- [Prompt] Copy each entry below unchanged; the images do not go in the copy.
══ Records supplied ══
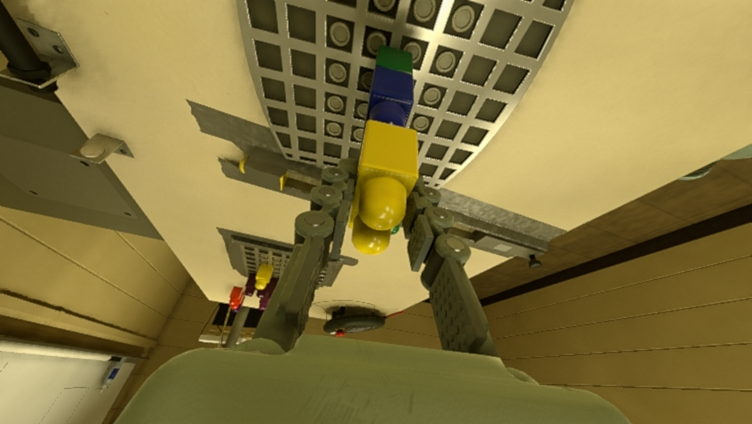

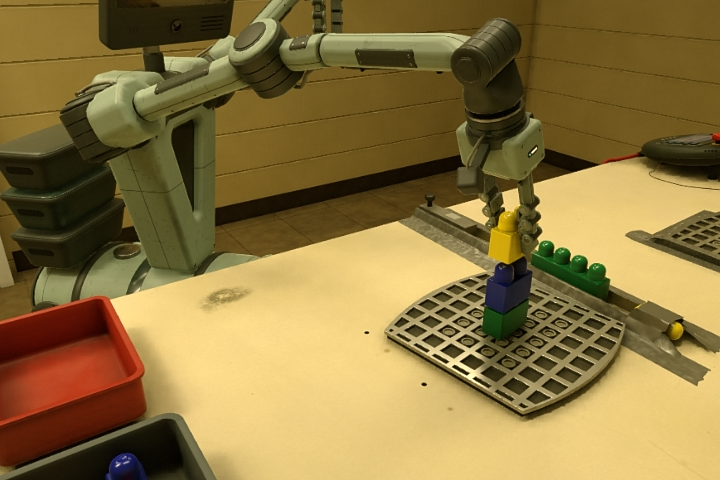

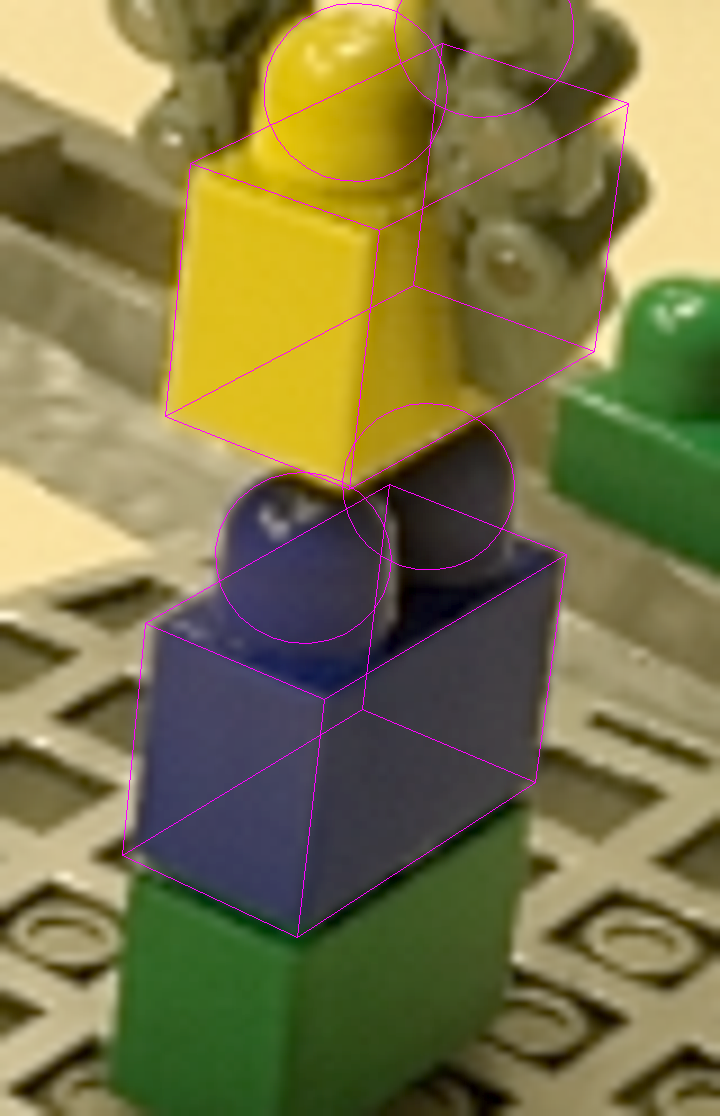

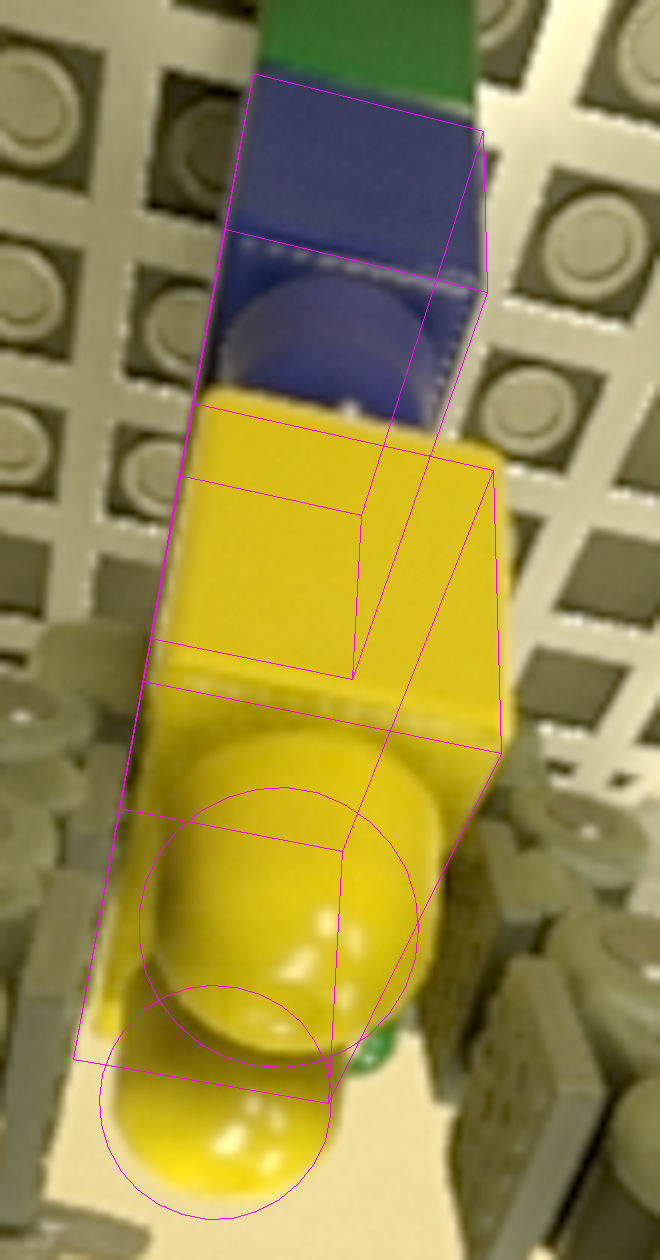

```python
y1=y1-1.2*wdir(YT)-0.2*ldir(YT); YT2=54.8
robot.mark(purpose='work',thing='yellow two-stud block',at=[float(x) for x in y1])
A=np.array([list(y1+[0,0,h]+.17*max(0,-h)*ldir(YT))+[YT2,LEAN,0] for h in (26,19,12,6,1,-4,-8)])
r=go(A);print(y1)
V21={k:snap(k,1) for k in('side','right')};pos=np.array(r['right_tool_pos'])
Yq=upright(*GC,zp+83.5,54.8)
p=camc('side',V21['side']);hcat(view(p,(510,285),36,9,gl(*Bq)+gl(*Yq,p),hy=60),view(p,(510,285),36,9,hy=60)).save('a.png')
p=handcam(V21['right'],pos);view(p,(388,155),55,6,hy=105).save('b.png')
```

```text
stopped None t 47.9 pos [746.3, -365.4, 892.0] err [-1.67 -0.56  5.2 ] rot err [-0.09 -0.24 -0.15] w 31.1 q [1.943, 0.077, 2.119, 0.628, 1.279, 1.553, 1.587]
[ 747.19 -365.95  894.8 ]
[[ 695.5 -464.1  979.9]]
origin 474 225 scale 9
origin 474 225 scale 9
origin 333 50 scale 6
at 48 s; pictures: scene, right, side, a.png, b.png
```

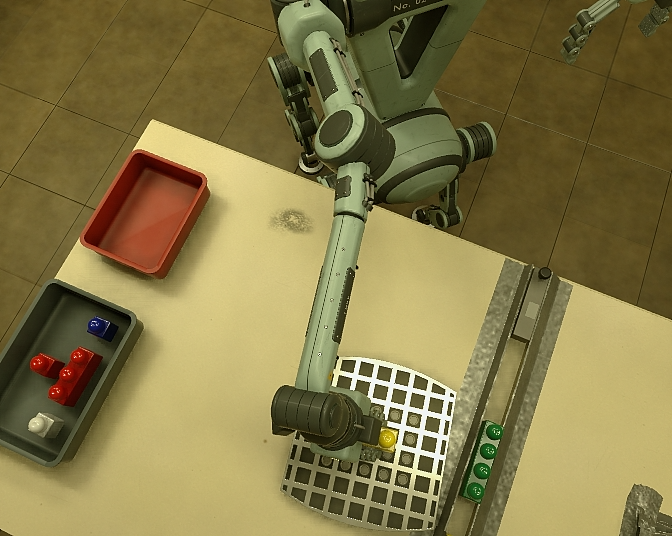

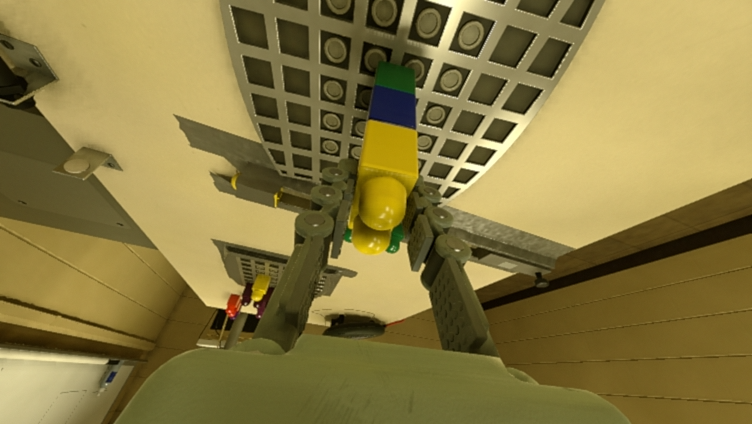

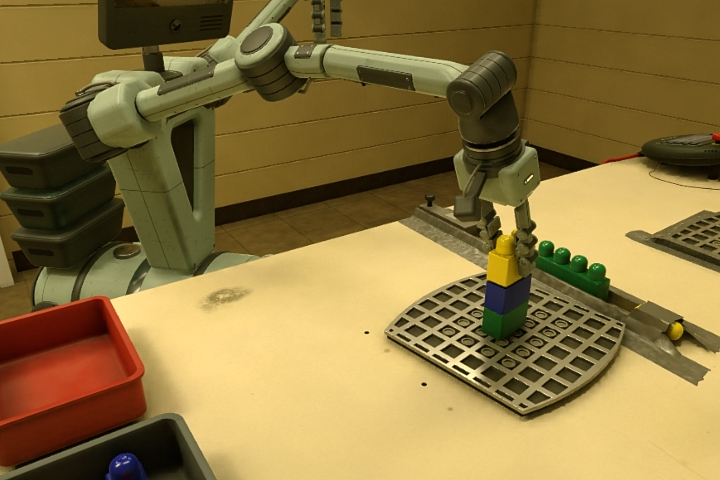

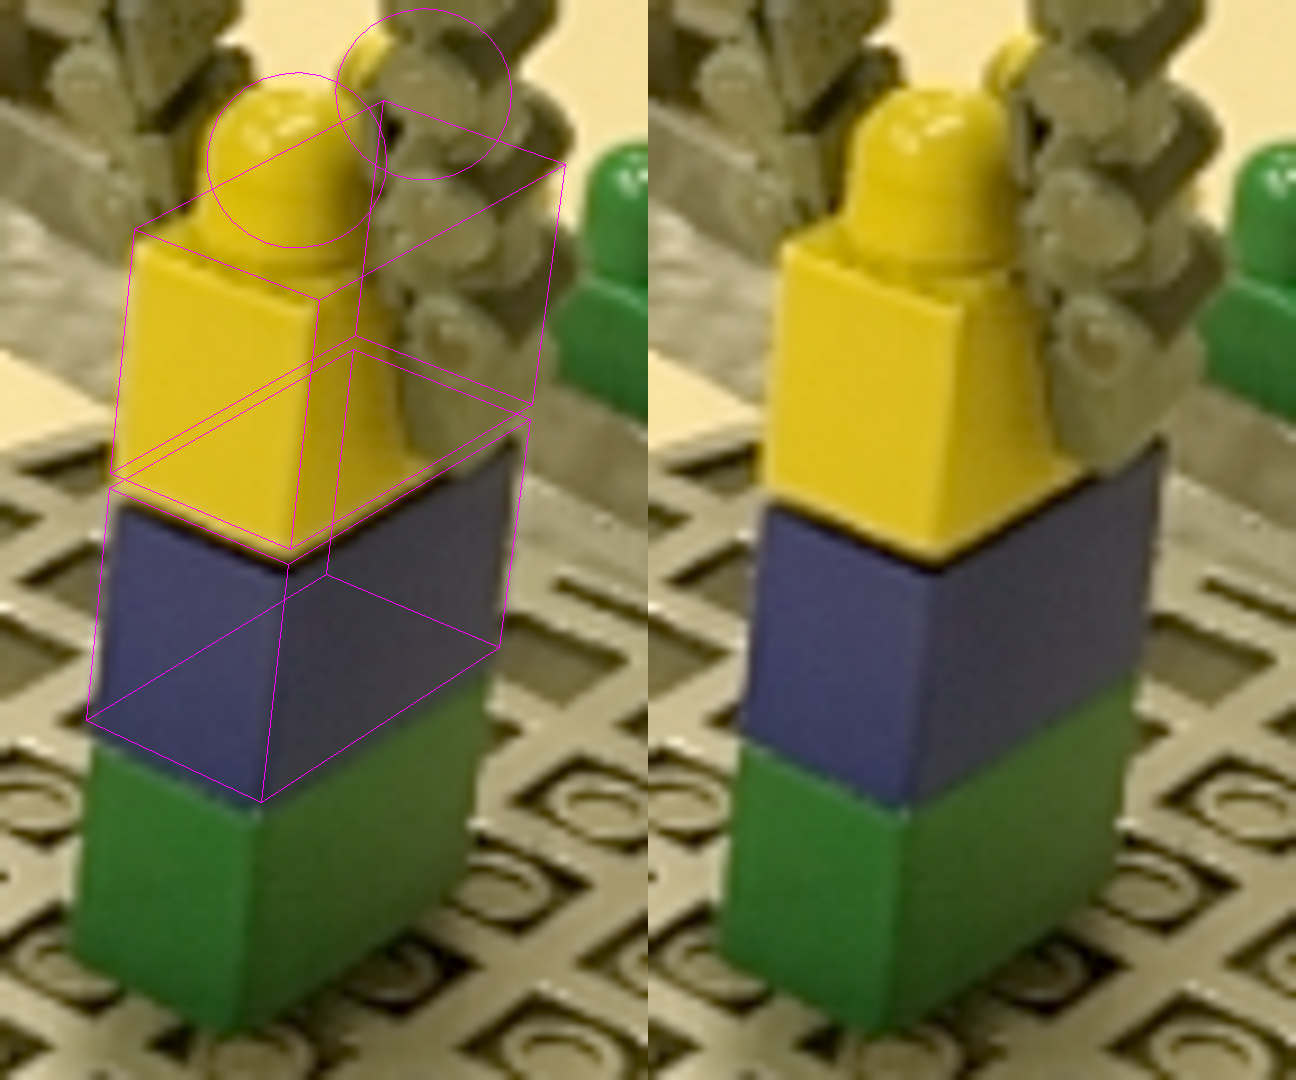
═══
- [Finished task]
```python
y1=y1-1.2*wdir(YT)-0.2*ldir(YT); YT2=54.8
robot.mark(purpose='work',thing='yellow two-stud block',at=[float(x) for x in y1])
A=np.array([list(y1+[0,0,h]+.17*max(0,-h)*ldir(YT))+[YT2,LEAN,0] for h in (26,19,12,6,1,-4,-8)])
r=go(A);print(y1)
V21={k:snap(k,1) for k in('side','right')};pos=np.array(r['right_tool_pos'])
Yq=upright(*GC,zp+83.5,54.8)
p=camc('side',V21['side']);hcat(view(p,(510,285),36,9,gl(*Bq)+gl(*Yq,p),hy=60),view(p,(510,285),36,9,hy=60)).save('a.png')
p=handcam(V21['right'],pos);view(p,(388,155),55,6,hy=105).save('b.png')
```

```text
stopped None t 47.9 pos [746.3, -365.4, 892.0] err [-1.67 -0.56  5.2 ] rot err [-0.09 -0.24 -0.15] w 31.1 q [1.943, 0.077, 2.119, 0.628, 1.279, 1.553, 1.587]
[ 747.19 -365.95  894.8 ]
[[ 695.5 -464.1  979.9]]
origin 474 225 scale 9
origin 474 225 scale 9
origin 333 50 scale 6
at 48 s; pictures: scene, right, side, a.png, b.png
```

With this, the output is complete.